Updated

Two children died from influenza in New York in the past two weeks, just as 11 states reported widespread flu activity across the U.S.

The victims were a 7-month-old infant and a 7-year-old who were from the New York counties of Monroe and Orange, respectively. The two tested positive for the influenza A and influenza B strains of the virus.

Although this debilitating seasonal scourge usually peaks in mid-February, this year health officials are already on alert.

The complications seen in recent years, such as the rise in pediatric flu deaths with bacterial infections, have been compounded by concerns of a drug-resistant strain that has cropped up in various countries. While the season has not been severe thus far, flu experts at the U.S. Centers for Disease Control and Prevention are not taking any chances.

“We are intensifying our surveillance for these resistant strains,” said Dr. Joseph Bresee, chief of the epidemiology and prevention branch in the CDC's influenza division. “So we’re requesting that more samples are sent to CDC to see if this is changing and becoming more common.”

All of the drug-resistant viruses are found within the H1N1 strain, one of the three main types of influenza affecting humans this year. Of those strains, 6.7 percent have been found to be resistant to Tamiflu (oseltamivir), an antiviral medication that has been shown to shorten the duration of the flu when taken within two days of infection.

Similar percentages of the drug-resistant strain were also found in Europe and Canada. “Historically, resistance to Tamiflu has been quite rare, less than one percent,” Bresee said. “Now that it’s higher, it’s not a cause for alarm, but we’ve taken notice of it.”

Health officials still insist the best way to stay protected is to receive a flu vaccine. A record 132 million flu shots were made at the beginning of the season, and are still available nationwide. Bresee said the vaccine even probably offers some protection against the Australian strain that was identified too late to be included in this year’s vaccine.

Although some health experts say it is too early to tell whether this flu season will follow in the footsteps of last year’s mild outbreak, some clinicians are already seeing more cases.

“The ERs have been swamped,” said Dr. Fred Pelzman, associate professor of medicine at New York-Presbyterian Hospital/Weill Cornell. “Once it’s in the primary care clinics, that’s when you know it’s going to be a big season.”

Pelzman pointed out that most people do not even want to leave the house when they have the flu, so when they’re coming into the doctor’s office in large numbers, it’s a sign the flu is hitting hard.
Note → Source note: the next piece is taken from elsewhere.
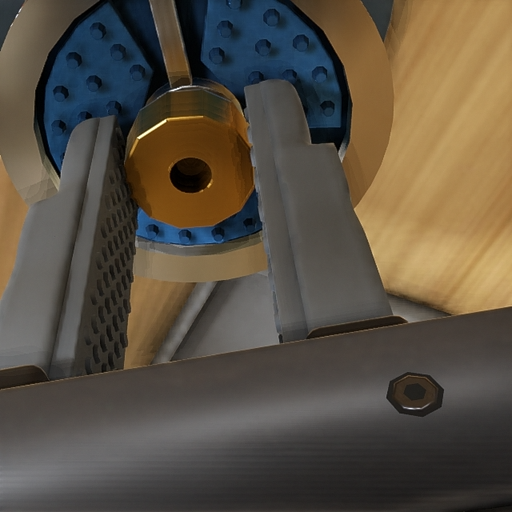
But it is also not too late to get a flu shot. “We’ve had unlimited access and had an amazing number of people getting vaccinated,” Pelzman noted.

It takes about two weeks to have full protection, but doctors agree it is still worthwhile to be vaccinated as the season begins to deliver its potentially fatal blows.

An Outbreak?

Numbers of deaths are hard to pin down for flu season, but the CDC estimates it claims 36,000 lives in the U.S. annually. The last three months of 2007 saw death rates due to flu and pneumonia comparable to the past three years. However, just one week in January 2008 saw an increase to 954 reported deaths from those two infections, which is above the threshold for a major outbreak.

One of the most startling trends in recent years is the rise of pediatric flu deaths associated with bacterial infections, and in particular Staphylococcus aureus, or staph. The 2006 – 2007 flu season had 73 deaths from influenza in children, 69 of which had bacterial co-infection. Staph accounted for nearly half of those bacterial infections, a five-fold increase from previous years.

The two children in New York State who died last week were not reported to have bacterial co-infections, but the New York State health department said full reports have not been submitted to the CDC. The federal agency requires that all deaths for children under 18 get reported, and they issued an advisory for doctors to test for bacterial infections in children hospitalized with flu-like symptoms.

But like adults, getting definitive numbers on children who succumb to the flu is difficult. “The exact number of kids who die,” Bresee said, adding that, “we don’t exactly know.”

The CDC is closely monitoring the relationship between influenza and bacterial infections, but they have not produced any reports to explain the increase.

Although the past few years have been mild, doctors warn that no one should be lured into a false sense of security this year. “It is a very serious illness,” Pelzman said. “It causes a lot of sickness, a lot of lost work, and lost life.”